Held in New Delhi, in the context of President Macron's official visit to India, the bilateral summit was the setting for the signing of a Franco-Indian agreement on the mutual recognition of degrees, and the creation of the Franco-Indian Fund of Education to improve mobility between the two countries. President Macron was accompanied by Paul Friedel, president of IMT Atlantique, Yann Busnel, Head of the Department of Networks, Cybersecurity, and Digital Law, and Gilles Coppin, president of Lab-STICC (a French National Centre for Scientific Research (CNRS) laboratory in the field of information and communication science and technology). Two memoranda of understanding were signed with two prestigious engineering schools, the Indian Institutes of Technology (ITT) of Indore and Madras.

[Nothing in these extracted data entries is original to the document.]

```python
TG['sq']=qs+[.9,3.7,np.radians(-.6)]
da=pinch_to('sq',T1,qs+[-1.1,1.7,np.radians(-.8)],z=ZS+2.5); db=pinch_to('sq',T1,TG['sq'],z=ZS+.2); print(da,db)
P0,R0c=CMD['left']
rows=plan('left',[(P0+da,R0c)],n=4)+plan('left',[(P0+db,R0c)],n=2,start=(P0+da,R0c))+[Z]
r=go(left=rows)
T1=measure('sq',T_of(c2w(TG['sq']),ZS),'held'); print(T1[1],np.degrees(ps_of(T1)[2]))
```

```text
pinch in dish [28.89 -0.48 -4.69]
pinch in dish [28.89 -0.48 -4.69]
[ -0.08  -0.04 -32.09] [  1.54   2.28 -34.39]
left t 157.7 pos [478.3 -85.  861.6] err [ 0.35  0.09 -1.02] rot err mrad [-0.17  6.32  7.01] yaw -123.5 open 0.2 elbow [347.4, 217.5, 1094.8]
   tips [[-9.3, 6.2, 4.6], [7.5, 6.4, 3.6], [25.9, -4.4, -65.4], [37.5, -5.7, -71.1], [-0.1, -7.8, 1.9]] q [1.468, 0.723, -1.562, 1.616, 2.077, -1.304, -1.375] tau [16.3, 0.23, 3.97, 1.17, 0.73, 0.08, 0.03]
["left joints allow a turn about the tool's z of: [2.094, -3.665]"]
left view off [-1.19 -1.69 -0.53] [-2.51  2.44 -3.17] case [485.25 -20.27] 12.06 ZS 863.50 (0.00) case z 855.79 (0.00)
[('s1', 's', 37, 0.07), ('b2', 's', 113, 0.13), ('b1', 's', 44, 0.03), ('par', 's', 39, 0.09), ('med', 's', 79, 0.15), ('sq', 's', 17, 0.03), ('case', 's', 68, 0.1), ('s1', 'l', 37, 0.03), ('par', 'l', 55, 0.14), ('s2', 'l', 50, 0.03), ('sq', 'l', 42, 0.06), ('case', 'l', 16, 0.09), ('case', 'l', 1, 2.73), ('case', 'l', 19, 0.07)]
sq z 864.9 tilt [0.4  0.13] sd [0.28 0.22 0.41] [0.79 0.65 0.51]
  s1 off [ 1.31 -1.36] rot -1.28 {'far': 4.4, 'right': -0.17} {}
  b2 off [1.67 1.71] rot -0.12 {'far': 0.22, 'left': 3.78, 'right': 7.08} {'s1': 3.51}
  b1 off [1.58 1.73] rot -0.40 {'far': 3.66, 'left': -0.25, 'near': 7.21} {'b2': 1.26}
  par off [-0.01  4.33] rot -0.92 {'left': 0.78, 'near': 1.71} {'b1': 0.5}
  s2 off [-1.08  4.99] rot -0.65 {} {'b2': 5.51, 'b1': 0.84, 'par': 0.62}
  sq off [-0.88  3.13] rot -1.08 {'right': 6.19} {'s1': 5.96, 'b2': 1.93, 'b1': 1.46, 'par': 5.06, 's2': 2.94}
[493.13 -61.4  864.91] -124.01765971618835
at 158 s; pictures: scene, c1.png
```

The agreements, signed respectively between IIT Indore and IMT Atlantique, and IIT Madras and IMT Atlantique for Lab-STICC via the CNRS, allow for Indian engineering students to study at IMT Atlantique and IMT Atlantique students to do internships and study in India. These agreements also open the way for staff exchanges and joint teaching modules; researcher, doctoral and post-doctoral student exchanges; and joint research programmes. The agreement with IIT Madras mirrors an agreement between Thales and IIT Madras, also signed during the Knowledge Summit, which allows for theses to be jointly supervised by IMT Atlantique, Lab-STICC and IIT Madras, to be financed by the industrial sector. The first of these theses should be underway by the end of 2018.